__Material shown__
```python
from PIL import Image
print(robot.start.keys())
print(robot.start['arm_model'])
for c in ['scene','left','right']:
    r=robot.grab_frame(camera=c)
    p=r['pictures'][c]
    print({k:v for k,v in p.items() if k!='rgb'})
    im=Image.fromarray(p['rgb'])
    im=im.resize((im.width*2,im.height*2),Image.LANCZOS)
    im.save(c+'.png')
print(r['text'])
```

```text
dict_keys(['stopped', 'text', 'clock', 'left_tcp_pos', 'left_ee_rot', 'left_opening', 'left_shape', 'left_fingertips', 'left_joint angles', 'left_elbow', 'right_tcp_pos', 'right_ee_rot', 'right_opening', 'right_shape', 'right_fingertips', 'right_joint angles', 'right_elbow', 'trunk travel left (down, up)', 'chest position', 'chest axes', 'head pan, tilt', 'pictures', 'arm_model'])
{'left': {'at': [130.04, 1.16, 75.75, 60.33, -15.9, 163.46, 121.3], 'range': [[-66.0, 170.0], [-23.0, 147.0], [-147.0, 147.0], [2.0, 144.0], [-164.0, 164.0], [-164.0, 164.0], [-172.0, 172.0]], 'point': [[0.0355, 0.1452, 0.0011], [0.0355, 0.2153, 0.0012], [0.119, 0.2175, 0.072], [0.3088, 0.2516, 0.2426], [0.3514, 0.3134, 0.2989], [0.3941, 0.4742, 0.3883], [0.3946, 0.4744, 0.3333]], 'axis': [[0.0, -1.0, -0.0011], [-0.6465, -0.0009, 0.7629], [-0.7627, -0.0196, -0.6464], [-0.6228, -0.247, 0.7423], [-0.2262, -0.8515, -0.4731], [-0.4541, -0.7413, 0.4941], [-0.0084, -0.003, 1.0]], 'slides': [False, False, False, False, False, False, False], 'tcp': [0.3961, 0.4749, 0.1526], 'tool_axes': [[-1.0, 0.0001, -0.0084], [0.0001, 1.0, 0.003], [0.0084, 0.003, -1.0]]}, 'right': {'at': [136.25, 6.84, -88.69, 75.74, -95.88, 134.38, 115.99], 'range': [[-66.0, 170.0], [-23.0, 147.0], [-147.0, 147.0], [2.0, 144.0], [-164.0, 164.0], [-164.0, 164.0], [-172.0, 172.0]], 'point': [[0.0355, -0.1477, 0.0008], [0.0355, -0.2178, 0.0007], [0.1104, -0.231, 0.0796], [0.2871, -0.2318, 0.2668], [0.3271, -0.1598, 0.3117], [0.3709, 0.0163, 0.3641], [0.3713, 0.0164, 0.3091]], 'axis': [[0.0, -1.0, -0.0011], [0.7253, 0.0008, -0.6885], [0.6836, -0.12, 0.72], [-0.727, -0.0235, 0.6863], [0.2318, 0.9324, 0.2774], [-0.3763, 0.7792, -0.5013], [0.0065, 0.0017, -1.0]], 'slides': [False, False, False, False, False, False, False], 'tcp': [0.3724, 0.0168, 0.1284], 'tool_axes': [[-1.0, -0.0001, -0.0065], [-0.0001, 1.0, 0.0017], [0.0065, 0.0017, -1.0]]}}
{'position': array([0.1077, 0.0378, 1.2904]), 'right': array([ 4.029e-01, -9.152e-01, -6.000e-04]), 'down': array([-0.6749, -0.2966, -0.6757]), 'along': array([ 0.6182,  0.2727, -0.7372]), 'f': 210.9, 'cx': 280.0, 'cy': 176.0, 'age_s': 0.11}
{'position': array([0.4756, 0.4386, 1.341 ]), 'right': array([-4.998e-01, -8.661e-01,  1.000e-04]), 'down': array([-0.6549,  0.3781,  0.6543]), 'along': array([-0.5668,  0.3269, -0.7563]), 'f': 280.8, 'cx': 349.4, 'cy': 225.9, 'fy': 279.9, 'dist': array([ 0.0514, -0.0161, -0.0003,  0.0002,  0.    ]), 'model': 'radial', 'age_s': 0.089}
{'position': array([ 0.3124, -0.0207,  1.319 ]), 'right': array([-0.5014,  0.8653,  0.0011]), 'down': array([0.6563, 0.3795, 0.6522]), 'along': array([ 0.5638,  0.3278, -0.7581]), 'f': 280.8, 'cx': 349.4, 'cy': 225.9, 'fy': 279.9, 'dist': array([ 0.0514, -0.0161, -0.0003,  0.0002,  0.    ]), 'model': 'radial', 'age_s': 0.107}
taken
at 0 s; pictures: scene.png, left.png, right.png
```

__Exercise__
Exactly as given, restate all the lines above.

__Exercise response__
```python
from PIL import Image
print(robot.start.keys())
print(robot.start['arm_model'])
for c in ['scene','left','right']:
    r=robot.grab_frame(camera=c)
    p=r['pictures'][c]
    print({k:v for k,v in p.items() if k!='rgb'})
    im=Image.fromarray(p['rgb'])
    im=im.resize((im.width*2,im.height*2),Image.LANCZOS)
    im.save(c+'.png')
print(r['text'])
```

```text
dict_keys(['stopped', 'text', 'clock', 'left_tcp_pos', 'left_ee_rot', 'left_opening', 'left_shape', 'left_fingertips', 'left_joint angles', 'left_elbow', 'right_tcp_pos', 'right_ee_rot', 'right_opening', 'right_shape', 'right_fingertips', 'right_joint angles', 'right_elbow', 'trunk travel left (down, up)', 'chest position', 'chest axes', 'head pan, tilt', 'pictures', 'arm_model'])
{'left': {'at': [130.04, 1.16, 75.75, 60.33, -15.9, 163.46, 121.3], 'range': [[-66.0, 170.0], [-23.0, 147.0], [-147.0, 147.0], [2.0, 144.0], [-164.0, 164.0], [-164.0, 164.0], [-172.0, 172.0]], 'point': [[0.0355, 0.1452, 0.0011], [0.0355, 0.2153, 0.0012], [0.119, 0.2175, 0.072], [0.3088, 0.2516, 0.2426], [0.3514, 0.3134, 0.2989], [0.3941, 0.4742, 0.3883], [0.3946, 0.4744, 0.3333]], 'axis': [[0.0, -1.0, -0.0011], [-0.6465, -0.0009, 0.7629], [-0.7627, -0.0196, -0.6464], [-0.6228, -0.247, 0.7423], [-0.2262, -0.8515, -0.4731], [-0.4541, -0.7413, 0.4941], [-0.0084, -0.003, 1.0]], 'slides': [False, False, False, False, False, False, False], 'tcp': [0.3961, 0.4749, 0.1526], 'tool_axes': [[-1.0, 0.0001, -0.0084], [0.0001, 1.0, 0.003], [0.0084, 0.003, -1.0]]}, 'right': {'at': [136.25, 6.84, -88.69, 75.74, -95.88, 134.38, 115.99], 'range': [[-66.0, 170.0], [-23.0, 147.0], [-147.0, 147.0], [2.0, 144.0], [-164.0, 164.0], [-164.0, 164.0], [-172.0, 172.0]], 'point': [[0.0355, -0.1477, 0.0008], [0.0355, -0.2178, 0.0007], [0.1104, -0.231, 0.0796], [0.2871, -0.2318, 0.2668], [0.3271, -0.1598, 0.3117], [0.3709, 0.0163, 0.3641], [0.3713, 0.0164, 0.3091]], 'axis': [[0.0, -1.0, -0.0011], [0.7253, 0.0008, -0.6885], [0.6836, -0.12, 0.72], [-0.727, -0.0235, 0.6863], [0.2318, 0.9324, 0.2774], [-0.3763, 0.7792, -0.5013], [0.0065, 0.0017, -1.0]], 'slides': [False, False, False, False, False, False, False], 'tcp': [0.3724, 0.0168, 0.1284], 'tool_axes': [[-1.0, -0.0001, -0.0065], [-0.0001, 1.0, 0.0017], [0.0065, 0.0017, -1.0]]}}
{'position': array([0.1077, 0.0378, 1.2904]), 'right': array([ 4.029e-01, -9.152e-01, -6.000e-04]), 'down': array([-0.6749, -0.2966, -0.6757]), 'along': array([ 0.6182,  0.2727, -0.7372]), 'f': 210.9, 'cx': 280.0, 'cy': 176.0, 'age_s': 0.11}
{'position': array([0.4756, 0.4386, 1.341 ]), 'right': array([-4.998e-01, -8.661e-01,  1.000e-04]), 'down': array([-0.6549,  0.3781,  0.6543]), 'along': array([-0.5668,  0.3269, -0.7563]), 'f': 280.8, 'cx': 349.4, 'cy': 225.9, 'fy': 279.9, 'dist': array([ 0.0514, -0.0161, -0.0003,  0.0002,  0.    ]), 'model': 'radial', 'age_s': 0.089}
{'position': array([ 0.3124, -0.0207,  1.319 ]), 'right': array([-0.5014,  0.8653,  0.0011]), 'down': array([0.6563, 0.3795, 0.6522]), 'along': array([ 0.5638,  0.3278, -0.7581]), 'f': 280.8, 'cx': 349.4, 'cy': 225.9, 'fy': 279.9, 'dist': array([ 0.0514, -0.0161, -0.0003,  0.0002,  0.    ]), 'model': 'radial', 'age_s': 0.107}
taken
at 0 s; pictures: scene.png, left.png, right.png
```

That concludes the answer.